Meine Tochter Lenja und ich besuchen meine Freundin und ihre Familie in Bonn. Ich bewohne das oberste Stockwerk ganz für mich allein und werde schon frühmorgens von einem Heißluftballon begrüßt, der ganz in der Nähe über den Himmel schwebt (einmal stundenlang mit solch einem Ballon fliegen!). Nach einem ausführlichen Frühstück machen wir uns auf Richtung Köln, nach Brühl. Zunächst aber legen wir wegen einer Zugverspätung (Menschen auf den Gleisen) einen kurzen Zwischenstopp an der Bonner Museumsmeile ein, eine Kapelle spielt und die Kinder vergessen ihr gesetztes Alter von elf und vierzehn Jahren und rennen durch die Wasserspiele, bis sie pitschnass sind. Das soll das großartigste Erlebnis des Tages für sie werden!
Schloss Augustusburg und Schlossgarten in Brühl sind dermaßen schön, dass sie zusammen mit nur 844 weiteren Bauwerken auf der ganzen Erde zum UNESCO-Weltkulturerbe gehören – eines der bedeutendsten Bauwerke von sowohl Barock als auch Rokoko in ganz Deutschland. Heute wollen wir nur die Außenanlagen bewundern, teils strenger Barock, teils englische Landschaft, Gartenkunst vom Feinsten jedenfalls. Wir entdecken einen Jardin Secret, einen geheimen Garten, und genießen dort Espresso und Kuchen im Café mobil.

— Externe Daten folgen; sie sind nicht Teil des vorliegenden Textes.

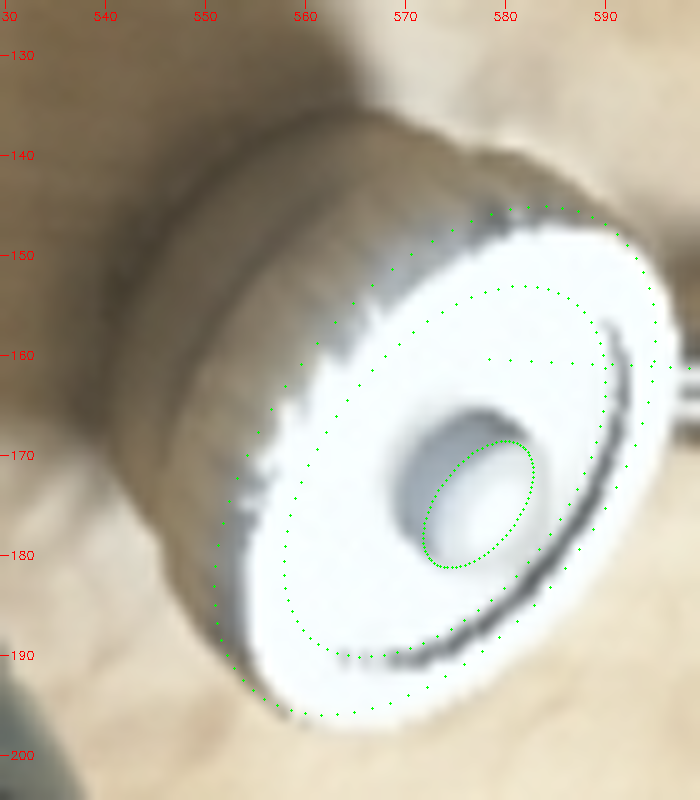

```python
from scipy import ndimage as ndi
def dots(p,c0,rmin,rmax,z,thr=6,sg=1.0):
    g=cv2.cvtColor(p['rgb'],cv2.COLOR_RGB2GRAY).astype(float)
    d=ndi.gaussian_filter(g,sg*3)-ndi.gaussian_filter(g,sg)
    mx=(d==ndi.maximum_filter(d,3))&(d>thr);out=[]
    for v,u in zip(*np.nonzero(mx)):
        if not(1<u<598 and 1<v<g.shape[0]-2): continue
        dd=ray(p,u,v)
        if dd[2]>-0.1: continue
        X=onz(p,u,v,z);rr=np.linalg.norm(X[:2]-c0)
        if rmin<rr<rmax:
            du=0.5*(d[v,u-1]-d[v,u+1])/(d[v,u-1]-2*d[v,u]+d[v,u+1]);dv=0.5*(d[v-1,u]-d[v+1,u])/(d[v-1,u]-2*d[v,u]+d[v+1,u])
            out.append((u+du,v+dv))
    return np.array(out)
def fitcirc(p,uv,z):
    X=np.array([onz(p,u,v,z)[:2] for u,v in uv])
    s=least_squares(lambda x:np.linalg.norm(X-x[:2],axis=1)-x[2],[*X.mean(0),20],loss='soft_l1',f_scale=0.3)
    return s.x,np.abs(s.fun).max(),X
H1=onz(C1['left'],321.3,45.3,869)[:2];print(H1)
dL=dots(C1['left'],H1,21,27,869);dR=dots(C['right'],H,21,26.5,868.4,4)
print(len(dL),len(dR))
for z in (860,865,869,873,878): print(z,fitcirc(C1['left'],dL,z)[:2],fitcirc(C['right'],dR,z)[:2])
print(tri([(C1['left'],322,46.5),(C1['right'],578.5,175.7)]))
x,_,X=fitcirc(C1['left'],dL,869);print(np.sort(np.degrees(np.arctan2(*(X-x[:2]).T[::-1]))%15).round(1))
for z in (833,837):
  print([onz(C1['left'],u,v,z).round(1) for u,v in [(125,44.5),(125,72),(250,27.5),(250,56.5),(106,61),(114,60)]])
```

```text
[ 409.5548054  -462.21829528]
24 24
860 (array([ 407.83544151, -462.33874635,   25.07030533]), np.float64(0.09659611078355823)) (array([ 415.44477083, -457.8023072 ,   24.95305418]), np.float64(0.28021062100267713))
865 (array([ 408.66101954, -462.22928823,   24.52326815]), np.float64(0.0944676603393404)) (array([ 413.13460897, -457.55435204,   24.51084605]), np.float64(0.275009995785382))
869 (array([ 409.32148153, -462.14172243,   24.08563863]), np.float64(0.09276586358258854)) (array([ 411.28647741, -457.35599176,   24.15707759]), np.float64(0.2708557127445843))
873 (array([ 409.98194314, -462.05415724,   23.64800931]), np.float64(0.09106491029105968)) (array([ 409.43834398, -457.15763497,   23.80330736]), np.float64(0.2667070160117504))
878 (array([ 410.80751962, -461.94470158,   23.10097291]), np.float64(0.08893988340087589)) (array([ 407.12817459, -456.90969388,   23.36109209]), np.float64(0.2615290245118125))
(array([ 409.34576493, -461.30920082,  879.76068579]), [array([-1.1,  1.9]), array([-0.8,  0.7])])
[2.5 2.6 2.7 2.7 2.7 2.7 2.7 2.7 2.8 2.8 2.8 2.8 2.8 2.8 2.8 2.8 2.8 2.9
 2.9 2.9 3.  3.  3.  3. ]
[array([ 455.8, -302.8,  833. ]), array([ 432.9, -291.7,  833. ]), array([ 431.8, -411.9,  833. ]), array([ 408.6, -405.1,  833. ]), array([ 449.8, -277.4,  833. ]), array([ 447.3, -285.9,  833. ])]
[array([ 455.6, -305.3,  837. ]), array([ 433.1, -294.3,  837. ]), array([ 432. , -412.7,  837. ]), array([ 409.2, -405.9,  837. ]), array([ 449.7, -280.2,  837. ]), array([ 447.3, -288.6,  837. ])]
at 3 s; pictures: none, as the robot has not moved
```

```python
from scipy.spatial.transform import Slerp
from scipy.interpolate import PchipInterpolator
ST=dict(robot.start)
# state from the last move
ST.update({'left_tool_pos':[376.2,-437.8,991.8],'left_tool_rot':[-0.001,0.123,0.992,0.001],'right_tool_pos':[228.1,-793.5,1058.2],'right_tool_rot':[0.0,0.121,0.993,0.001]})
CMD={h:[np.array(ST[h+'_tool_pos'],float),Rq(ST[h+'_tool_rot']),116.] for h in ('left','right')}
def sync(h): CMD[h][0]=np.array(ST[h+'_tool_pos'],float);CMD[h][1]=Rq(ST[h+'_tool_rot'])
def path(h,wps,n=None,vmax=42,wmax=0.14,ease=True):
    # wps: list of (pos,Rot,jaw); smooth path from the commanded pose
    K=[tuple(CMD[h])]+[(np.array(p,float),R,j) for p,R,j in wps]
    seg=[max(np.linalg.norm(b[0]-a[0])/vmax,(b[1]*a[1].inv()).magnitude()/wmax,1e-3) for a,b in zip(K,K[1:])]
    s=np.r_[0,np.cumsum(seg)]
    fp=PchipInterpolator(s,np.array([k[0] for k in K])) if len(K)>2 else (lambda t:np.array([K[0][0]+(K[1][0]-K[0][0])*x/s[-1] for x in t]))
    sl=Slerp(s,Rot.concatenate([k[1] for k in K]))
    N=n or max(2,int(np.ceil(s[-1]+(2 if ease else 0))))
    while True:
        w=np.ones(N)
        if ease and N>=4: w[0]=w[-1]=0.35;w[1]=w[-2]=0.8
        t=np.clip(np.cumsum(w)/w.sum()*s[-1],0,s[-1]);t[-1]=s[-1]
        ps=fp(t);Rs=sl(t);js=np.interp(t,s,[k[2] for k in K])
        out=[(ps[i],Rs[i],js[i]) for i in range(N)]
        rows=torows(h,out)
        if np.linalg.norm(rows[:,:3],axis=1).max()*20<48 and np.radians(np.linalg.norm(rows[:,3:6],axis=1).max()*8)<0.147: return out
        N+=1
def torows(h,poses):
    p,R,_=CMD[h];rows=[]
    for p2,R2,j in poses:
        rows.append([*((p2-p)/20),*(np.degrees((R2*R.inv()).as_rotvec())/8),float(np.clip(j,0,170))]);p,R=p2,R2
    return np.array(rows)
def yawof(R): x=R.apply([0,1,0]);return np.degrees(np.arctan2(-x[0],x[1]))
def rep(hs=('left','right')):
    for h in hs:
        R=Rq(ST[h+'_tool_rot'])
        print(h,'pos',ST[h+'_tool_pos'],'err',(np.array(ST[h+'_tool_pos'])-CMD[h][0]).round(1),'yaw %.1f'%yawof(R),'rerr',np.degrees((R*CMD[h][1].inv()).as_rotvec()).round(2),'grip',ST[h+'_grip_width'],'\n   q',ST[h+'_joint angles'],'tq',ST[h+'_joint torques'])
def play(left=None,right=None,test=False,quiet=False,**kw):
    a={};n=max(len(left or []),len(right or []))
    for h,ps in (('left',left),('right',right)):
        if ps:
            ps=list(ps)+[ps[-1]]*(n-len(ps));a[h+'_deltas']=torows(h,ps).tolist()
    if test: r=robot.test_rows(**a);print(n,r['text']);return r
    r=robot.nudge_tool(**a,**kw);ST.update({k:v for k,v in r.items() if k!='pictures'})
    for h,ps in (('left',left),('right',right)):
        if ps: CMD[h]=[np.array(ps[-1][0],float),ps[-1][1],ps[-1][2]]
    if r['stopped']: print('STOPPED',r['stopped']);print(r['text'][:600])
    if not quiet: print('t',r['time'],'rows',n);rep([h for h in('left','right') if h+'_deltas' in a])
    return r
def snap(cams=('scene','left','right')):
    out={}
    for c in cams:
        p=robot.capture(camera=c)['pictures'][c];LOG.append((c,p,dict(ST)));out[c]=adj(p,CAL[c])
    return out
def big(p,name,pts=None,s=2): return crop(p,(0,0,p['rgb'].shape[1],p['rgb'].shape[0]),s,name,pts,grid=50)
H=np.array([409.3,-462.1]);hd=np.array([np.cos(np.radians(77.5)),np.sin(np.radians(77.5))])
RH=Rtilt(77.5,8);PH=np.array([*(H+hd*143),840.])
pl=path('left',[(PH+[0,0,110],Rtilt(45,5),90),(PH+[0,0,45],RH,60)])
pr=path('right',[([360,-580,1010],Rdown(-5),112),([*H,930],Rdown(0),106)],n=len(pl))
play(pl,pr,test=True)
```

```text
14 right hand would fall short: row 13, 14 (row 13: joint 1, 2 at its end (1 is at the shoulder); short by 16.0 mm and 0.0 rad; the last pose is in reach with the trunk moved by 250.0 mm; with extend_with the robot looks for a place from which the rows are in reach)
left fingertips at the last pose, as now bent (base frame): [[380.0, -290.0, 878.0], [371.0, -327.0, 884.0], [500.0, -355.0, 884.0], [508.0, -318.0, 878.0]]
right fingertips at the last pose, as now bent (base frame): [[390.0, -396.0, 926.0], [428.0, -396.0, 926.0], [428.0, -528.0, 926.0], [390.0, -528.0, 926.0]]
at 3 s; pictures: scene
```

Im nahe gelegenen Max-Ernst-Museum können wir die Werke des Dada- und Surrealisten bestaunen sowie eine Sonderausstellung über Robert Wilson, „The Hat Makes the Man“. Besonders gefällt mir eine Kachina-Mickey-Mouse und eine Installation aus einem Video mit Schneeeule vor gepunkteter Tapete, umrahmt von einer schwarz-weiß-Tapete aus hunderten von identischen Fotografien des Künstlers und Federumhängen aus der Südsee. Und, ach ja, blaue Vögel, die in der Luft schweben. An den Werken Max Ernsts wiederum gefällt mir der Unernst, der Humor, das Spielerische. Ich habe Surrealisten bisher eher als düster und beängstigend empfunden, nun lerne ich eine Facette kennen, vielleicht den Dada-Anteil Ernsts.
Max Ernst, Capricorn, 1948
Gefragt nach der Interpretation seines berühmtesten bildhauerischen Werks, Capricorn = Steinbock, soll er scherzhaft gesagt haben, es sei ein Portrait seiner Familie. Ach ja, und hier gibt es auch eine Verbindung zu Robert Wilson, denn mit den Kachina-Elementen der Hopi-Indianer ist dieses ebenfalls versehen.
Auch auf der Rückfahrt hat der Zug Verspätung, und so zitiert meine Freundin eine Lebenshaltung, die sie während in London kennengelernt hat: „Wir praktizieren jetzt die englische Variante und scheren uns nicht daran, was der Fahrplan sagt: Wir gehen einfach zur Haltestelle und freuen uns, wenn irgendwann ein Zug kommt.“ Allein an diesem Ausspruch zeigen sich schon die 50% Chromosome, die sie von ihrem Vater geerbt hat: Der ist ein hoffnungsloser Optimist und damit inzwischen schon neunzig Jahre alt geworden – bei immer noch recht guter Gesundheit: Denn Optimisten leben länger!
Zu Hause kochen wir ein veganes Risotto mit Weißwein, Artischocken, Stangensellerie, Zitronenschale und frischer Minze, als Vorspeise gibt es Gazpacho vom Vortag und später am Abend Pfirsiche und Weintrauben – köstlich!
Anschließend spielen wir – für mich zum ersten Mal im Leben – das Brettspiel Scotland Yard – ich habe Glück und gewinne zusammen mit den Kindern gegen meine Freundin. Macht spielen glücklich? Mich schon!
Vor dem Schlafengehen schauen wir noch in den Nachthimmel, denn heute soll der Sternschnuppenregen der Perseiden am besten zu sehen sein. Ich bin am ausdauerndsten und werde mit zwei kleinen Schnuppen und fünf ausgewachsenen Kometlein beschenkt. Sieben Wünsche wünsche ich. Große Wünsche.